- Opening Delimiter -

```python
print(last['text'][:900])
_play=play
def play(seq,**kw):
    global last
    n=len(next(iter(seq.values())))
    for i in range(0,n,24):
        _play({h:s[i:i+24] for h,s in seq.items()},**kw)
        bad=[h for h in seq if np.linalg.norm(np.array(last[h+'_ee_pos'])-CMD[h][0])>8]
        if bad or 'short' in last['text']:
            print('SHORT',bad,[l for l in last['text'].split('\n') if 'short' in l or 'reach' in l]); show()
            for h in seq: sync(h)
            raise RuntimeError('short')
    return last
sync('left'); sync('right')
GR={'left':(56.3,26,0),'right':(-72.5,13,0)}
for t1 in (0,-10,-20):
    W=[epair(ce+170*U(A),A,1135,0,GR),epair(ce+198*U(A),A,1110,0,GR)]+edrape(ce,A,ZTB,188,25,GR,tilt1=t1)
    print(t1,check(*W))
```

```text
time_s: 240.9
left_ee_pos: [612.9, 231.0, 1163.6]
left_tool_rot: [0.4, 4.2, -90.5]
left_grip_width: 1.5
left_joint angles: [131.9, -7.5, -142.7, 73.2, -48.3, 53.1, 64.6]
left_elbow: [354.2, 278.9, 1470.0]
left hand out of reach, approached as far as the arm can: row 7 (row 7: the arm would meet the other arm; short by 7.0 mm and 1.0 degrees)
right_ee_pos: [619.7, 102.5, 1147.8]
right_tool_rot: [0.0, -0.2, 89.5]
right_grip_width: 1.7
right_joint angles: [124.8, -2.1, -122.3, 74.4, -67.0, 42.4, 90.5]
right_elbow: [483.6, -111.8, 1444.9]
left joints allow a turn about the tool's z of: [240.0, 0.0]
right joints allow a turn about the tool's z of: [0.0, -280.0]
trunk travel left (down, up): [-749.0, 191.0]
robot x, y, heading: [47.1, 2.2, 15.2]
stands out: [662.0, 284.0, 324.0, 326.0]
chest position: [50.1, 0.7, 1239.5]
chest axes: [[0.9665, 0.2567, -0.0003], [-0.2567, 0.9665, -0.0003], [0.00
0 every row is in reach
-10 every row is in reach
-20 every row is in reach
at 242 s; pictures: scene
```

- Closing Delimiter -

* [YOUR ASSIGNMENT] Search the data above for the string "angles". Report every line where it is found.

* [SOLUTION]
left_joint angles: [131.9, -7.5, -142.7, 73.2, -48.3, 53.1, 64.6]
right_joint angles: [124.8, -2.1, -122.3, 74.4, -67.0, 42.4, 90.5]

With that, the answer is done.